Culture Prose & Poem

(Bukan) Rumah untuk Semua (1)

Peringatan pemicu. Fiksi liris yang memotret salah satu realitas lesbian di Indonesia.

Avatar
  • May 8, 2019
  • 9 min read
  • 879 Views
(Bukan) Rumah untuk Semua (1)

(1)

Sofia melihat Putri lagi hari Jumat setelah pulang sekolah untuk latihan musik. Kali ini mereka bertukar senyum. Selesai latihan, Sofia memberanikan diri untuk bertanya apakah Putri punya rencana lain setelah itu. Tidak ada, kata Putri, kenapa – kamu mau mentraktirku nonton? Jadilah kedua perempuan itu pergi ke bioskop untuk menonton film lokal. Mereka tertawa-tawa sambil berjalan keluar teater. Ada beberapa adegan yang sungguh lucu, ada juga yang menjadi lucu karena sesungguhnya itu adegan gagal. Selepas menonton film, mereka lapar dan lalu pergi ke Sarinah untuk makan. Sepanjang melahap burger dan kentang goreng McDonald’s yang sama sekali tidak sehat itu mereka masih tertawa-tawa, kemudian membicarakan hal-hal lain selain film.

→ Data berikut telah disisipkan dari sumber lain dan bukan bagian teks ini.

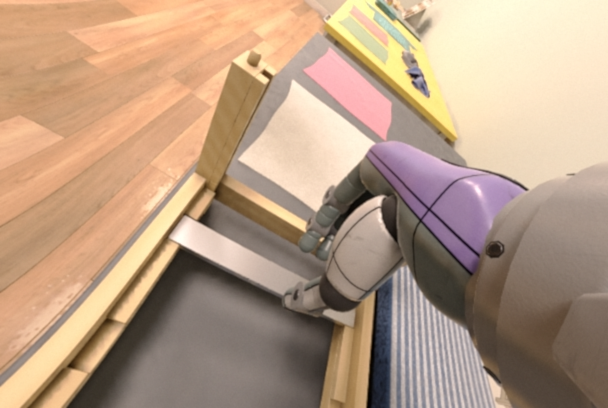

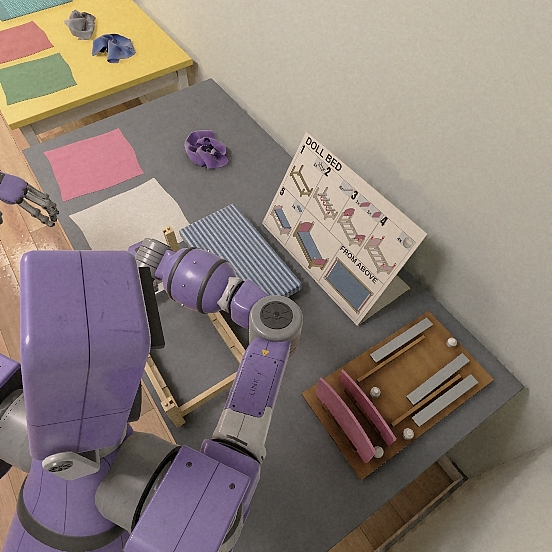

“Ke mana kamu akan pergi setelah lulus SMA?” tanya Putri.

 

 

“Aku akan pergi ke Amerika untuk belajar bisnis. Sesuai keinginan bapakku,” kata Sofia mantap. Tidak ada perasaan terpaksa karena dia memang ingin belajar bisnis juga. Dia juga senang jika bisa membahagiakan bapaknya. “Bagaimana denganmu?”

“Aku akan masuk universitas negeri, belajar ilmu komputer,” kata Putri, tanpa ragu juga, seakan tidak sulit untuk masuk universitas negeri.

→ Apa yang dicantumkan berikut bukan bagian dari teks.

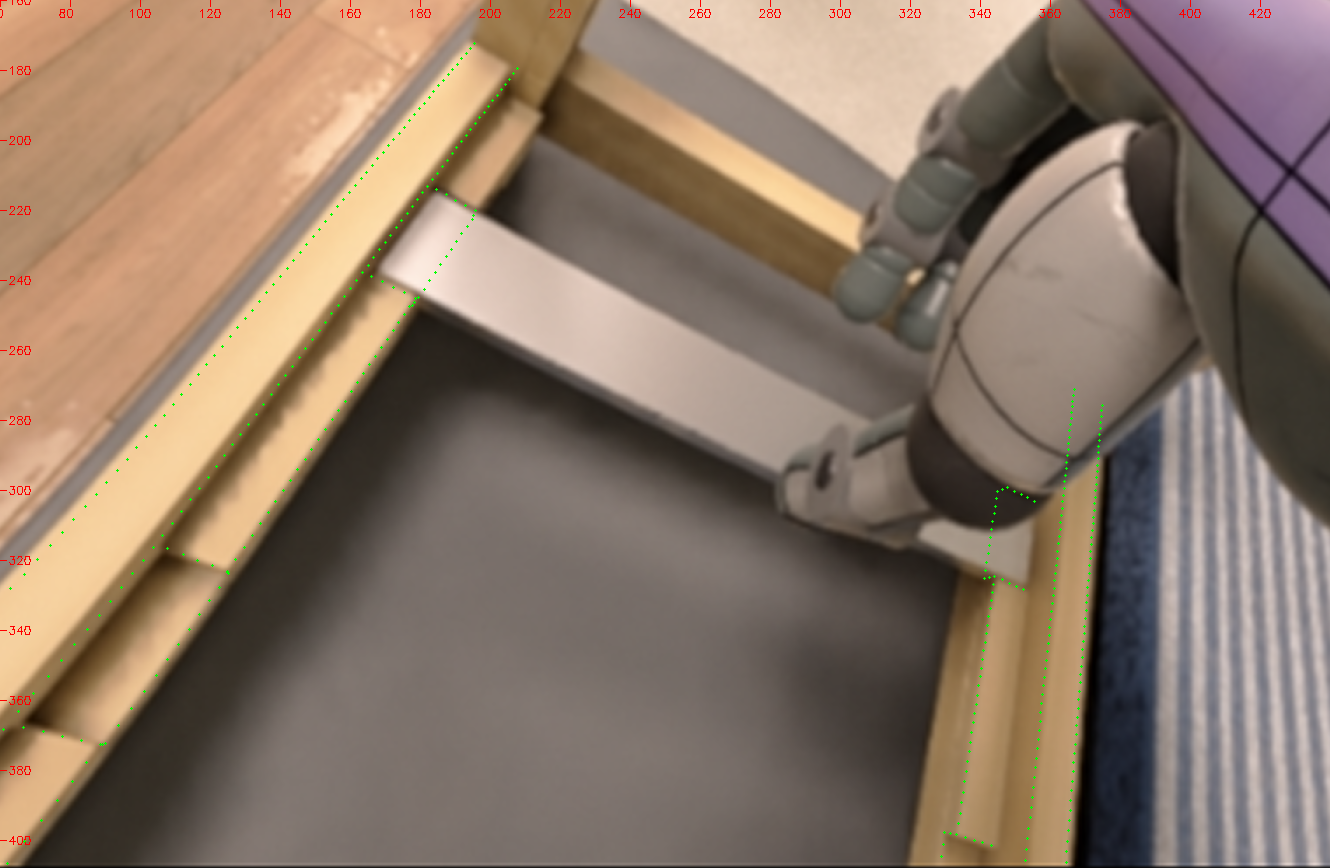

Keduanya tidak memiliki rencana cadangan, karena mereka berdua adalah anak-anak yang mampu. Orang tua Sofia bisa membiayainya kuliah di luar negeri, sementara Putri memiliki kepintaran untuk diterima di universitas negeri mana pun. Kedua anak perempuan itu telah dibuat sadar akan keberuntungan-keberuntungan itu selama mereka tumbuh besar. Dan mereka bersyukur setiap hari. Maka mereka menghabiskan burger dan kentang goreng dengan puas dan beranjak pulang.

Sofia

Setelah lepas misa syukuran akhir semester dan acara kelulusan SMA-nya, Sofia, anak Cina delapan belas tahun itu meringkuk di tahanan kantor polisi. Sudah seminggu dia menangis tanpa henti. Suaranya habis. Seluruh mukanya bengkak. Rambutnya mencuat ke mana-mana. Kuku-kukunya hitam.

Bapaknya telah menanam bukti palsu bahwa dirinya menenggak ekstasi dan menghisap ganja, menelepon sendiri kepala polisi dan menyuruh mereka menangkap anaknya yang lesbian. Beberapa jam sebelum tindakan reaktif itu, Sofia telah berkata jujur tentang kedekatannya dengan Putri.

“Papa, aku suka perempuan,” kata Sofia. “Dia orang yang baik, dan kami saling menyukai.”

Si Papa melempar ponselnya sendiri, barang yang kebetulan paling dekat dengannya, ke dinding hingga hancur berkeping-keping. Jadi anaknya termasuk kelompok menjijikkan itu. Bagaimanapun, Papa adalah salah satu pebisnis terkuat di negeri ini. Dia bisa melakukan apa saja. Uang yang dia gunakan untuk menyekolahkan anak-anak sopir dan pembantunya hingga tamat kuliah dan membanjiri anak-anaknya sendiri dengan hadiah-hadiah dan perangkat edukasi terbaik yang bisa dibelinya, kini dia kucurkan untuk menipu aparat hukum dan menjebloskan Sofia ke kurungan. Dia lebih rela melihat Sofia dibui begitu kejamnya daripada membiarkan, apalagi menerima, kelakuan bungsunya itu.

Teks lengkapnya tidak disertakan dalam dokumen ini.